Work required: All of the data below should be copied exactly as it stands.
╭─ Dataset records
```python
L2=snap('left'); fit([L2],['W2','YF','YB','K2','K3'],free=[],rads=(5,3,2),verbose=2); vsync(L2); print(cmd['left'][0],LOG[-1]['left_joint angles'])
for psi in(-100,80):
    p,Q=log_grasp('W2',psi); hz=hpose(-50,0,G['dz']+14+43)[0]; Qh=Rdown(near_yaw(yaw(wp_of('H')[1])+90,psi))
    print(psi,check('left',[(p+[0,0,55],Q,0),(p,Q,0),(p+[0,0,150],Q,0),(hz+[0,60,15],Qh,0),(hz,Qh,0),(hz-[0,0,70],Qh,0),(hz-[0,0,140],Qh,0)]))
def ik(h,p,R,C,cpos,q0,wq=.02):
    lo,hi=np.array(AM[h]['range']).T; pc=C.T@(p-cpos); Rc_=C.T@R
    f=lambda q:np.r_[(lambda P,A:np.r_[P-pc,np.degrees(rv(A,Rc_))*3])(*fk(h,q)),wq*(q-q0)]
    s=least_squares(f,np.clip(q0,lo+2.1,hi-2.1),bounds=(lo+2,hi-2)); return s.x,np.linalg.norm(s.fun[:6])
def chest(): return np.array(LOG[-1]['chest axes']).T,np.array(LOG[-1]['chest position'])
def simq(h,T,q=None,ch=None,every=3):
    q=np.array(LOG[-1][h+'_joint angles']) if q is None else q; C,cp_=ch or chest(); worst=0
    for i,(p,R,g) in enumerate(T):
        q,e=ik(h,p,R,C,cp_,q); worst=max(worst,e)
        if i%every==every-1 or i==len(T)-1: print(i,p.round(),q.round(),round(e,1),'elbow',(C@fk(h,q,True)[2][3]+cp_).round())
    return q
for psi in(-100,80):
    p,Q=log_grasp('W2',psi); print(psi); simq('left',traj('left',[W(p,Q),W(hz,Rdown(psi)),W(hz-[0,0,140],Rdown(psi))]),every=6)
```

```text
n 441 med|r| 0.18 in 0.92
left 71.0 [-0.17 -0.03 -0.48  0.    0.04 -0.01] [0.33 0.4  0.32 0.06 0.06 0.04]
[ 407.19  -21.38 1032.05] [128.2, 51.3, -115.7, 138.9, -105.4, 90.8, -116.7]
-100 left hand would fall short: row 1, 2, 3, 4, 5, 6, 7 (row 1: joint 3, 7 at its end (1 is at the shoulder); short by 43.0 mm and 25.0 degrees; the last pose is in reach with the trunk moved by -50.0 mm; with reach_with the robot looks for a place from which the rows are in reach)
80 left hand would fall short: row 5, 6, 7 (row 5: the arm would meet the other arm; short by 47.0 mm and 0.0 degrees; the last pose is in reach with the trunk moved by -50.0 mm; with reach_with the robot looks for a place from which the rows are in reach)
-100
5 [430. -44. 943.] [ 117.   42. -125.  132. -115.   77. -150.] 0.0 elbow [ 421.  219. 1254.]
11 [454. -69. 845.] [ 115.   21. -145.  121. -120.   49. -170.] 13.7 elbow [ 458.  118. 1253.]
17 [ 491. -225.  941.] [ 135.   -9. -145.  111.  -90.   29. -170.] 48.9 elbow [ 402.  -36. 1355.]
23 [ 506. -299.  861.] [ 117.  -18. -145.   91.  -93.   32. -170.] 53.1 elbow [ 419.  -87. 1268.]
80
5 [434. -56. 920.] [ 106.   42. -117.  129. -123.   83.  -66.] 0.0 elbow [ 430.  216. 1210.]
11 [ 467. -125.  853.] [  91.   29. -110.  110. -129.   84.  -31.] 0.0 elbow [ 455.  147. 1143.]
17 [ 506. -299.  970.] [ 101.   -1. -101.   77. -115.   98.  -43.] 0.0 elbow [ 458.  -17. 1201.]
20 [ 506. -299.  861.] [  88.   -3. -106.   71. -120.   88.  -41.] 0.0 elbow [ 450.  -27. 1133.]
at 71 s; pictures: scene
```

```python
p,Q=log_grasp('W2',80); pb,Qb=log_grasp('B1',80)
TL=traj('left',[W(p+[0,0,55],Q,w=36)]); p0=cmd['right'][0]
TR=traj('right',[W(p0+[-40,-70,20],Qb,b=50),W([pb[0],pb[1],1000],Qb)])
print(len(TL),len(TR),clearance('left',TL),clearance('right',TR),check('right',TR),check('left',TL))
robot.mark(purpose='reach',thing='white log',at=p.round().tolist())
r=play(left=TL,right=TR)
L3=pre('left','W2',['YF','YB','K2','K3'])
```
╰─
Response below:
```python
L2=snap('left'); fit([L2],['W2','YF','YB','K2','K3'],free=[],rads=(5,3,2),verbose=2); vsync(L2); print(cmd['left'][0],LOG[-1]['left_joint angles'])
for psi in(-100,80):
    p,Q=log_grasp('W2',psi); hz=hpose(-50,0,G['dz']+14+43)[0]; Qh=Rdown(near_yaw(yaw(wp_of('H')[1])+90,psi))
    print(psi,check('left',[(p+[0,0,55],Q,0),(p,Q,0),(p+[0,0,150],Q,0),(hz+[0,60,15],Qh,0),(hz,Qh,0),(hz-[0,0,70],Qh,0),(hz-[0,0,140],Qh,0)]))
def ik(h,p,R,C,cpos,q0,wq=.02):
    lo,hi=np.array(AM[h]['range']).T; pc=C.T@(p-cpos); Rc_=C.T@R
    f=lambda q:np.r_[(lambda P,A:np.r_[P-pc,np.degrees(rv(A,Rc_))*3])(*fk(h,q)),wq*(q-q0)]
    s=least_squares(f,np.clip(q0,lo+2.1,hi-2.1),bounds=(lo+2,hi-2)); return s.x,np.linalg.norm(s.fun[:6])
def chest(): return np.array(LOG[-1]['chest axes']).T,np.array(LOG[-1]['chest position'])
def simq(h,T,q=None,ch=None,every=3):
    q=np.array(LOG[-1][h+'_joint angles']) if q is None else q; C,cp_=ch or chest(); worst=0
    for i,(p,R,g) in enumerate(T):
        q,e=ik(h,p,R,C,cp_,q); worst=max(worst,e)
        if i%every==every-1 or i==len(T)-1: print(i,p.round(),q.round(),round(e,1),'elbow',(C@fk(h,q,True)[2][3]+cp_).round())
    return q
for psi in(-100,80):
    p,Q=log_grasp('W2',psi); print(psi); simq('left',traj('left',[W(p,Q),W(hz,Rdown(psi)),W(hz-[0,0,140],Rdown(psi))]),every=6)
```

```text
n 441 med|r| 0.18 in 0.92
left 71.0 [-0.17 -0.03 -0.48  0.    0.04 -0.01] [0.33 0.4  0.32 0.06 0.06 0.04]
[ 407.19  -21.38 1032.05] [128.2, 51.3, -115.7, 138.9, -105.4, 90.8, -116.7]
-100 left hand would fall short: row 1, 2, 3, 4, 5, 6, 7 (row 1: joint 3, 7 at its end (1 is at the shoulder); short by 43.0 mm and 25.0 degrees; the last pose is in reach with the trunk moved by -50.0 mm; with reach_with the robot looks for a place from which the rows are in reach)
80 left hand would fall short: row 5, 6, 7 (row 5: the arm would meet the other arm; short by 47.0 mm and 0.0 degrees; the last pose is in reach with the trunk moved by -50.0 mm; with reach_with the robot looks for a place from which the rows are in reach)
-100
5 [430. -44. 943.] [ 117.   42. -125.  132. -115.   77. -150.] 0.0 elbow [ 421.  219. 1254.]
11 [454. -69. 845.] [ 115.   21. -145.  121. -120.   49. -170.] 13.7 elbow [ 458.  118. 1253.]
17 [ 491. -225.  941.] [ 135.   -9. -145.  111.  -90.   29. -170.] 48.9 elbow [ 402.  -36. 1355.]
23 [ 506. -299.  861.] [ 117.  -18. -145.   91.  -93.   32. -170.] 53.1 elbow [ 419.  -87. 1268.]
80
5 [434. -56. 920.] [ 106.   42. -117.  129. -123.   83.  -66.] 0.0 elbow [ 430.  216. 1210.]
11 [ 467. -125.  853.] [  91.   29. -110.  110. -129.   84.  -31.] 0.0 elbow [ 455.  147. 1143.]
17 [ 506. -299.  970.] [ 101.   -1. -101.   77. -115.   98.  -43.] 0.0 elbow [ 458.  -17. 1201.]
20 [ 506. -299.  861.] [  88.   -3. -106.   71. -120.   88.  -41.] 0.0 elbow [ 450.  -27. 1133.]
at 71 s; pictures: scene
```

```python
p,Q=log_grasp('W2',80); pb,Qb=log_grasp('B1',80)
TL=traj('left',[W(p+[0,0,55],Q,w=36)]); p0=cmd['right'][0]
TR=traj('right',[W(p0+[-40,-70,20],Qb,b=50),W([pb[0],pb[1],1000],Qb)])
print(len(TL),len(TR),clearance('left',TL),clearance('right',TR),check('right',TR),check('left',TL))
robot.mark(purpose='reach',thing='white log',at=p.round().tolist())
r=play(left=TL,right=TR)
L3=pre('left','W2',['YF','YB','K2','K3'])
```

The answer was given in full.